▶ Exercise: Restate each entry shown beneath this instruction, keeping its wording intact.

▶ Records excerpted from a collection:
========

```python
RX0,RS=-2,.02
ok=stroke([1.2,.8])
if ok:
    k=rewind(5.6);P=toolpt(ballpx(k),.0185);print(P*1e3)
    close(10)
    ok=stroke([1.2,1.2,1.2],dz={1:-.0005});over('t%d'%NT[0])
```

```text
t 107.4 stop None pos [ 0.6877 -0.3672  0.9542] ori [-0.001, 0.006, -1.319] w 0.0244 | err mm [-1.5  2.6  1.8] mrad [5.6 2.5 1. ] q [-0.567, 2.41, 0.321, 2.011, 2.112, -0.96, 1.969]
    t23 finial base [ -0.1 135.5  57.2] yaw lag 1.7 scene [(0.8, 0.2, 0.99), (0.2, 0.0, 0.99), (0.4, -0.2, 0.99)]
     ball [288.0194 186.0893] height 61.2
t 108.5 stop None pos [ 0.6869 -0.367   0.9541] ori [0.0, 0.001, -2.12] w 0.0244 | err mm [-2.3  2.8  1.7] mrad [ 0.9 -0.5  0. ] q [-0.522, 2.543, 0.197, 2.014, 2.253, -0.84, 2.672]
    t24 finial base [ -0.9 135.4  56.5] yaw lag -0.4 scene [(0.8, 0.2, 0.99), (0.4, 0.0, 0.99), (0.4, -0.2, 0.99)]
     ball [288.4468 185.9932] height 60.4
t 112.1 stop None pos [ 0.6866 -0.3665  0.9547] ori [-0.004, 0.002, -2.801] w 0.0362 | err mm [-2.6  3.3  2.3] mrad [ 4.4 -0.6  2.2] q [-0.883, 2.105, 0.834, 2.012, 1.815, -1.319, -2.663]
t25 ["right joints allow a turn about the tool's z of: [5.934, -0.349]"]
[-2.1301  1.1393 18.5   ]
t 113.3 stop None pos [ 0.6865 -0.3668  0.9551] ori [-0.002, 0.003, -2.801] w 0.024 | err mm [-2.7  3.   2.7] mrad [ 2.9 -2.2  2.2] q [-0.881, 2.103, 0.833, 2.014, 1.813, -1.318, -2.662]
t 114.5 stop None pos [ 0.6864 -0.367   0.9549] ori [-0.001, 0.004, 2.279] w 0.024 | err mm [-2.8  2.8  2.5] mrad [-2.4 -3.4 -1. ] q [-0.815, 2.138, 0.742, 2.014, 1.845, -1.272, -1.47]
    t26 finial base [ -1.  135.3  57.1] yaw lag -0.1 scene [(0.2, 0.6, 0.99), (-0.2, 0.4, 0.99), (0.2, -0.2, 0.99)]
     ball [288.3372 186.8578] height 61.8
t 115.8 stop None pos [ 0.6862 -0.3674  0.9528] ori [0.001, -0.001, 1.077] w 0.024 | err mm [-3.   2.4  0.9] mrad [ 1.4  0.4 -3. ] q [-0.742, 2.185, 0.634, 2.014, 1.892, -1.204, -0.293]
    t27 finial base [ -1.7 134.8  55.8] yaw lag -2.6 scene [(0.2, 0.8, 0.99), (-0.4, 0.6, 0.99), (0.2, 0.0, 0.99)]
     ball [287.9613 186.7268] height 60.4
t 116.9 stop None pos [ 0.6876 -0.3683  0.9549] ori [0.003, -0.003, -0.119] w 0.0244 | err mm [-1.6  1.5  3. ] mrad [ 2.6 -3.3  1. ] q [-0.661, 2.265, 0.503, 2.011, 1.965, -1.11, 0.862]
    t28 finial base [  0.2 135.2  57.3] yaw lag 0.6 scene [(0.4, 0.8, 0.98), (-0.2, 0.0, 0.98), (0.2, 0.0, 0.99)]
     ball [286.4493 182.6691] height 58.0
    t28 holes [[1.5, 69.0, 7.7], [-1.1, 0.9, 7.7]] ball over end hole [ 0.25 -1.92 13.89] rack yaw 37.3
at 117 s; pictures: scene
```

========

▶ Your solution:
```python
RX0,RS=-2,.02
ok=stroke([1.2,.8])
if ok:
    k=rewind(5.6);P=toolpt(ballpx(k),.0185);print(P*1e3)
    close(10)
    ok=stroke([1.2,1.2,1.2],dz={1:-.0005});over('t%d'%NT[0])
```

```text
t 107.4 stop None pos [ 0.6877 -0.3672  0.9542] ori [-0.001, 0.006, -1.319] w 0.0244 | err mm [-1.5  2.6  1.8] mrad [5.6 2.5 1. ] q [-0.567, 2.41, 0.321, 2.011, 2.112, -0.96, 1.969]
    t23 finial base [ -0.1 135.5  57.2] yaw lag 1.7 scene [(0.8, 0.2, 0.99), (0.2, 0.0, 0.99), (0.4, -0.2, 0.99)]
     ball [288.0194 186.0893] height 61.2
t 108.5 stop None pos [ 0.6869 -0.367   0.9541] ori [0.0, 0.001, -2.12] w 0.0244 | err mm [-2.3  2.8  1.7] mrad [ 0.9 -0.5  0. ] q [-0.522, 2.543, 0.197, 2.014, 2.253, -0.84, 2.672]
    t24 finial base [ -0.9 135.4  56.5] yaw lag -0.4 scene [(0.8, 0.2, 0.99), (0.4, 0.0, 0.99), (0.4, -0.2, 0.99)]
     ball [288.4468 185.9932] height 60.4
t 112.1 stop None pos [ 0.6866 -0.3665  0.9547] ori [-0.004, 0.002, -2.801] w 0.0362 | err mm [-2.6  3.3  2.3] mrad [ 4.4 -0.6  2.2] q [-0.883, 2.105, 0.834, 2.012, 1.815, -1.319, -2.663]
t25 ["right joints allow a turn about the tool's z of: [5.934, -0.349]"]
[-2.1301  1.1393 18.5   ]
t 113.3 stop None pos [ 0.6865 -0.3668  0.9551] ori [-0.002, 0.003, -2.801] w 0.024 | err mm [-2.7  3.   2.7] mrad [ 2.9 -2.2  2.2] q [-0.881, 2.103, 0.833, 2.014, 1.813, -1.318, -2.662]
t 114.5 stop None pos [ 0.6864 -0.367   0.9549] ori [-0.001, 0.004, 2.279] w 0.024 | err mm [-2.8  2.8  2.5] mrad [-2.4 -3.4 -1. ] q [-0.815, 2.138, 0.742, 2.014, 1.845, -1.272, -1.47]
    t26 finial base [ -1.  135.3  57.1] yaw lag -0.1 scene [(0.2, 0.6, 0.99), (-0.2, 0.4, 0.99), (0.2, -0.2, 0.99)]
     ball [288.3372 186.8578] height 61.8
t 115.8 stop None pos [ 0.6862 -0.3674  0.9528] ori [0.001, -0.001, 1.077] w 0.024 | err mm [-3.   2.4  0.9] mrad [ 1.4  0.4 -3. ] q [-0.742, 2.185, 0.634, 2.014, 1.892, -1.204, -0.293]
    t27 finial base [ -1.7 134.8  55.8] yaw lag -2.6 scene [(0.2, 0.8, 0.99), (-0.4, 0.6, 0.99), (0.2, 0.0, 0.99)]
     ball [287.9613 186.7268] height 60.4
t 116.9 stop None pos [ 0.6876 -0.3683  0.9549] ori [0.003, -0.003, -0.119] w 0.0244 | err mm [-1.6  1.5  3. ] mrad [ 2.6 -3.3  1. ] q [-0.661, 2.265, 0.503, 2.011, 1.965, -1.11, 0.862]
    t28 finial base [  0.2 135.2  57.3] yaw lag 0.6 scene [(0.4, 0.8, 0.98), (-0.2, 0.0, 0.98), (0.2, 0.0, 0.99)]
     ball [286.4493 182.6691] height 58.0
    t28 holes [[1.5, 69.0, 7.7], [-1.1, 0.9, 7.7]] ball over end hole [ 0.25 -1.92 13.89] rack yaw 37.3
at 117 s; pictures: scene
```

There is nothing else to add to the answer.